In Notizie Brevi by Serena Console

I titoli di oggi:

  • Le nazioni del G7 sfidano la Belt and Road cinese
  • Altri cinque anni di Zero Covid a Pechino?
  • L’alto costo economico e sociale della politica Zero Covid
  • India-Ue: ripartono i colloqui per accordo di libero scambio 
Le nazioni del G7 sfidano la Belt and Road cinese

Il G7, che ha riunito in Germania alcuni dei paesi economicamente più avanzati – Canada, Francia, Germania, Giappone, Italia, Regno Unito e Stati Uniti, più l’Unione europea – ha lanciato la scorsa domenica una partnership sulle infrastrutture e sugli investimenti nei paesi in via di sviluppo. Con il nome “Partnership for Global Infrastructure and Investment”, il gruppo dei sette big del mondo mira a raccogliere 600 miliardi di dollari in fondi pubblici e privati nei prossimi cinque anni: l’iniziativa, che nasce dalle basi del piano mai avviato “Build Back Better World”, – presentato dal presidente americano Joe Biden al vertice G7 del 2021 – vuole fare da contraccolpo alla Belt and Road cinese e alla strategia di Pechino nell’Indo-pacifico. Un intento esplicitato dai leader del G7, che hanno ripetutamente condannato la trappola del debito cinese in cui sono caduti i debitori stranieri che hanno aderito al progetto infrastrutturale lanciato dal presidente Xi Jinping.

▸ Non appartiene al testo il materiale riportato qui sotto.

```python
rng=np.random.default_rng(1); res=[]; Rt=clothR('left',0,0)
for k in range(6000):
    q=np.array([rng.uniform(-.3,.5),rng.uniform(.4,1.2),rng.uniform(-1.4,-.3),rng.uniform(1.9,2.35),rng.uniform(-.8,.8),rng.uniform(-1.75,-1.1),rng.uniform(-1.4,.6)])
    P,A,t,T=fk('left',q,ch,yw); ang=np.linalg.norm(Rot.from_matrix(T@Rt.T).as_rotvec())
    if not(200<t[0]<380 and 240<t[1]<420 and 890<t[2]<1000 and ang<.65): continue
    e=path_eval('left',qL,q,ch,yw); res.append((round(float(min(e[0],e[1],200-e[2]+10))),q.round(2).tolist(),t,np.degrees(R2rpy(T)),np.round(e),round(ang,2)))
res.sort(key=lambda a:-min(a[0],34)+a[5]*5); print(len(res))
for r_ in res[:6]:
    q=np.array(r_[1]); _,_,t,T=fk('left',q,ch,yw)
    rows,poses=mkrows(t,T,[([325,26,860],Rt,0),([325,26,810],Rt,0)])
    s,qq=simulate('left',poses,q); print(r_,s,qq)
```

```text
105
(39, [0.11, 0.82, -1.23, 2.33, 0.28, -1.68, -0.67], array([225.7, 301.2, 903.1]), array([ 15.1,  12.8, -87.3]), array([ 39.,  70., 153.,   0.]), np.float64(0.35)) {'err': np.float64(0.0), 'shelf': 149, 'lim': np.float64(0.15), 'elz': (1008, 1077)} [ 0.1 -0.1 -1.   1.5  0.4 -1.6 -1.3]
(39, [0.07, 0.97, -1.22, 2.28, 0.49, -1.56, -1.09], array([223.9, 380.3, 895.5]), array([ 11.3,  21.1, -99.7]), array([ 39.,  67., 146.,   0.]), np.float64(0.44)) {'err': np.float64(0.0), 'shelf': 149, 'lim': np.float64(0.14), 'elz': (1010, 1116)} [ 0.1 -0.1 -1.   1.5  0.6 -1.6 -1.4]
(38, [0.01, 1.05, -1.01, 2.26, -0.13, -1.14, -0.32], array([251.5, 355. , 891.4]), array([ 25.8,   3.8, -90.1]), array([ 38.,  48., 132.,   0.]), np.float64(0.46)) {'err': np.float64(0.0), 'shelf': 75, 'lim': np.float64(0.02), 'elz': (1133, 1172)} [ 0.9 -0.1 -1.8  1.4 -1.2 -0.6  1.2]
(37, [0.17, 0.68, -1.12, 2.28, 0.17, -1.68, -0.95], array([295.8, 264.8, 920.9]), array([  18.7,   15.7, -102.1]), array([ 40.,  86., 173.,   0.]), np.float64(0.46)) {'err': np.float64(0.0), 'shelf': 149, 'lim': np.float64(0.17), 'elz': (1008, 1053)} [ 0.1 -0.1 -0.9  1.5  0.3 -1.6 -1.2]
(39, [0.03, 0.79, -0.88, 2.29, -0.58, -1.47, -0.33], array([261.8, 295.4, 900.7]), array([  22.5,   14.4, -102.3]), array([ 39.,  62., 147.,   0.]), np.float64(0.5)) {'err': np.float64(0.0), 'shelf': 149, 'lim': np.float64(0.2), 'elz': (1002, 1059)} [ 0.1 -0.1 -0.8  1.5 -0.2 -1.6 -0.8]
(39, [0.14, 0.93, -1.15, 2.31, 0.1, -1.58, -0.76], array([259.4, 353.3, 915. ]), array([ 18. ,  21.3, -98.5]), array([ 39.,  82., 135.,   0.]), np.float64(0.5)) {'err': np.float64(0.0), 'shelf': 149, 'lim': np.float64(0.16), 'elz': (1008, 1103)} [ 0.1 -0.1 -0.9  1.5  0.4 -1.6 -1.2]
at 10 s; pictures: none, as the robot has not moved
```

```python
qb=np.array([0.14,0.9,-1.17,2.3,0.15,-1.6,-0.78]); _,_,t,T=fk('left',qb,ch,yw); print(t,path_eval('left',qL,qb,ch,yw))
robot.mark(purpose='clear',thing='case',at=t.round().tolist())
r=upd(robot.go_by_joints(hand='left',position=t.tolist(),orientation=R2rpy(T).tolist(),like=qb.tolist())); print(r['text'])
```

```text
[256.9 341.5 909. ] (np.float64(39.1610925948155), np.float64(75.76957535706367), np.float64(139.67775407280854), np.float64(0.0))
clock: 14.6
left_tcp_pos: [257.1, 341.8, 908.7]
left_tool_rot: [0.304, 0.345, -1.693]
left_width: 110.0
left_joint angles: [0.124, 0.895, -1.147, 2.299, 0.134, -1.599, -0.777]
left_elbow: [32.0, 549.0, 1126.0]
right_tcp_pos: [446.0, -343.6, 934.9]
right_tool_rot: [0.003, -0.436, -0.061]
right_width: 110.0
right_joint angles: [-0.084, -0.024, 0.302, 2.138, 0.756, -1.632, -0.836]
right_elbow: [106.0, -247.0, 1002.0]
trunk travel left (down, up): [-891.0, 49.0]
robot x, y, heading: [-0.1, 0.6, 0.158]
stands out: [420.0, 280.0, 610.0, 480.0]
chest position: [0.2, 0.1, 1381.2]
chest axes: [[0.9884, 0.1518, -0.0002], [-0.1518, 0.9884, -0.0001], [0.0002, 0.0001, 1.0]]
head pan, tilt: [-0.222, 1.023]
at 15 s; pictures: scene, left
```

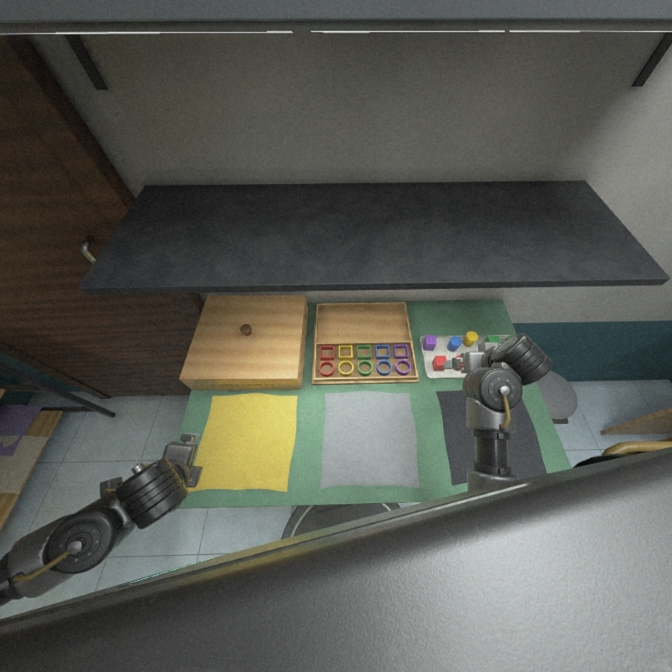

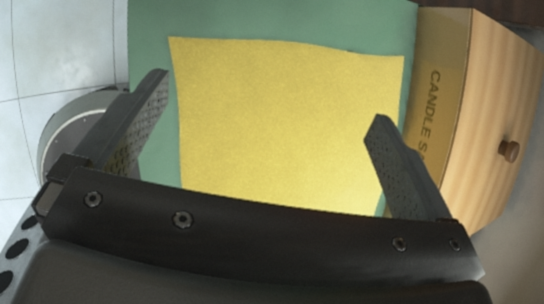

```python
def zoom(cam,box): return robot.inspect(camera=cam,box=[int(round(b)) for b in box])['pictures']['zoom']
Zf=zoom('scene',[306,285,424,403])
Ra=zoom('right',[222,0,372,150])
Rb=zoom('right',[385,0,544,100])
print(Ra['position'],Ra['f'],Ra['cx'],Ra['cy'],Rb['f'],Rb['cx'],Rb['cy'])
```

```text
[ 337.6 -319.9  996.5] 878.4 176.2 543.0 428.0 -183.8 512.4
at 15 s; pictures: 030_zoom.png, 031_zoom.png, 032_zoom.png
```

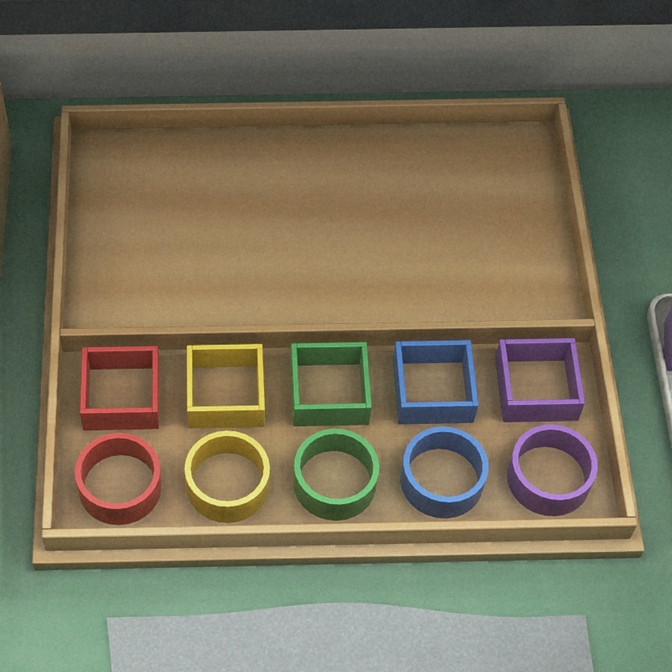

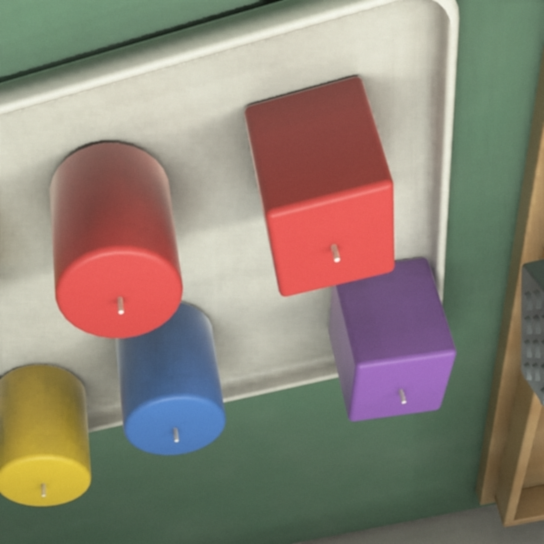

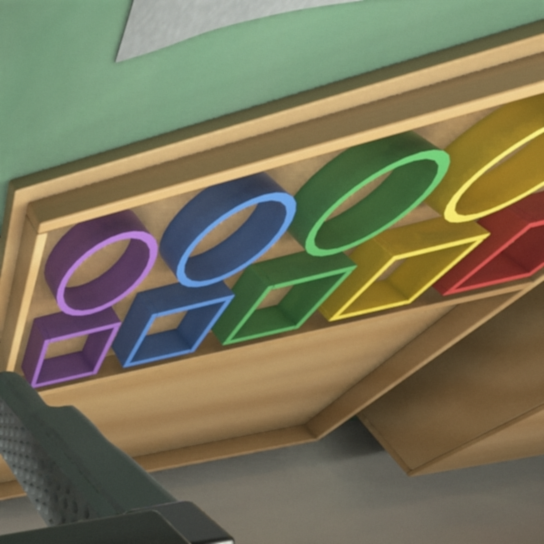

Durante il lancio della nuova iniziativa, non sono mancati i riferimenti all’assertività cinese nella regione. Il primo ministro giapponese Fumio Kishida ha voluto sottolineare che “lo sviluppo di infrastrutture di qualità è cruciale anche per la realizzazione di un Indo-Pacifico libero e aperto“. Il progetto, fondato sulla condivisione dei valori democratici, fa gola agli attori regionali come India, Indonesia e Vietnam, che potrebbero ricevere nuovi finanziamenti per la decarbonizzazione e la transizione energetica. Nel concreto, la sezione ambientale del nuovo piano, che interesserà Giacarta, New Delhi e Hanoi, riprenderà il Just Energy Transition Partnerships (JEPT) che l’Unione europea, Francia, Germania, Regno Unito e Stati Uniti hanno siglato nel 2021 con il Sud Africa durante la conferenza sul clima COP26 delle Nazioni Unite.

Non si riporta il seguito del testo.